Ein geleaktes Logic Board verrät eine Menge über die kommende iPhone-Generation, iPhone 6s und iPhone 6s Plus. Neben den bereits erwarteten Verbesserungen in Sachen Kamera, besserer (und vor allem weniger) Chips sowie den Vorbereitungen für ein Display mit Force Touch fielen vor allem Veränderungen beim NFC-Chip sachverständigen Ingenieuren ins Auge. Dieser Prozessor ist vor allem für Apples Bezahldienst Apple Pay zuständig, kann aber eigentlich auch für Kurzstrecken-Verbindungen genutzt werden, die nur wenige Daten übertragen. Damit deckt es einen Teil des von Bluetooth besetzten Einsatzgebietes ab. Für den Austausch eines Kontaktes oder eines wenige MB großen Bildes ist NFC perfekt.

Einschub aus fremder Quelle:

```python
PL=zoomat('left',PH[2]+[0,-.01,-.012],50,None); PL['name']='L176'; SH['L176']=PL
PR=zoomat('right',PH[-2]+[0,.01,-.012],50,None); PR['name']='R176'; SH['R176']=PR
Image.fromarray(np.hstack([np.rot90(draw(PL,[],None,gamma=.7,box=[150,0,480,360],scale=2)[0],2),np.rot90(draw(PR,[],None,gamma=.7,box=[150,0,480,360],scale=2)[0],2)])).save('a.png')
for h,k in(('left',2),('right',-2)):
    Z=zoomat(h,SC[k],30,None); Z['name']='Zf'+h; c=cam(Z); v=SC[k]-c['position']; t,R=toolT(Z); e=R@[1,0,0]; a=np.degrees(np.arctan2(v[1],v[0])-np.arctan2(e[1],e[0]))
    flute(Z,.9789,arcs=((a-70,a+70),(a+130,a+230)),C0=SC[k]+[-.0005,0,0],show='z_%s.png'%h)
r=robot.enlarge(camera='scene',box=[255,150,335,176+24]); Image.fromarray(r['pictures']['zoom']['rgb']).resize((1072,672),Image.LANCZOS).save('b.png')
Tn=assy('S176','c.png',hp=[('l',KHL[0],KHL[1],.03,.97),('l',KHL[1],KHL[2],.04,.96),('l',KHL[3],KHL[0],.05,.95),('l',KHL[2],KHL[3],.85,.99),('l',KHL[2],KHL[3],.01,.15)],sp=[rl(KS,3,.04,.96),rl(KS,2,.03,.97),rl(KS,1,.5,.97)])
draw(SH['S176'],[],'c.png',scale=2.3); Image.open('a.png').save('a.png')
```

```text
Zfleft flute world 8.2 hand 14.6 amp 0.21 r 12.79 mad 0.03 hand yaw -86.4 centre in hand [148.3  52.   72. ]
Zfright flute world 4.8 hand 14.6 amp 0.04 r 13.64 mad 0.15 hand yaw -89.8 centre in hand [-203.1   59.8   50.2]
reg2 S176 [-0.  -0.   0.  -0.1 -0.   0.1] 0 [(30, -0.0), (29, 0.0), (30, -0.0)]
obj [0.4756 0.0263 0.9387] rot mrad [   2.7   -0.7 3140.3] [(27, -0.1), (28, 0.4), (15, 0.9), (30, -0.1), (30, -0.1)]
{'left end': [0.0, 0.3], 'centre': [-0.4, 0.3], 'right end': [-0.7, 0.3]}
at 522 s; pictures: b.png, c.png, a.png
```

Die schlechte Nachricht ist, dass Apple aller Voraussicht nach bei einem Einstiegsmodell mit lediglich 16GB Speicher bleiben möchte. Das ist Anbetracht der stetig wachsenden App-Größen fast schon ein Ärgernis. Viele Beobachter hatten erwartet, dass der iPhone-Hersteller seinem „Einstiegsmodell“, welches immerhin wieder rund 700 Euro kosten wird, zumindest 32GB Speicher angedeihen lässt. Der Verweis auf Cloud-Dienste zieht hier nur bedingt, denn auch die Foto Mediathek in der Cloud legt eine Menge Daten auf dem iPhone ab. Auch dass Musik nun gestreamt werden kann, macht Speicher nicht überflüssig. Schließlich hat nicht jeder Kunde einen Datenvertrag mit mehreren GB Inklusiv-Volumen.

Apropos Datenvolumen: Ein neuer LTE-Chip soll dafür sorgen, dass Daten bis zu zweimal so schnell beim Anwender sind. Qualcomm liefert auch diese Komponente und sorgt somit für besseren Durchsatz unterwegs – wenn der Provider mitspielt. Denn in vielen Gegenden kann diese Geschwindigkeit überhaupt nicht erreicht werden.

Das neue iPhone wird für den Herbst 2015 erwartet. Dann werden wir sehen, ob es wirklich nur 16 GB sind, die Apple seinen Kunden gönnt.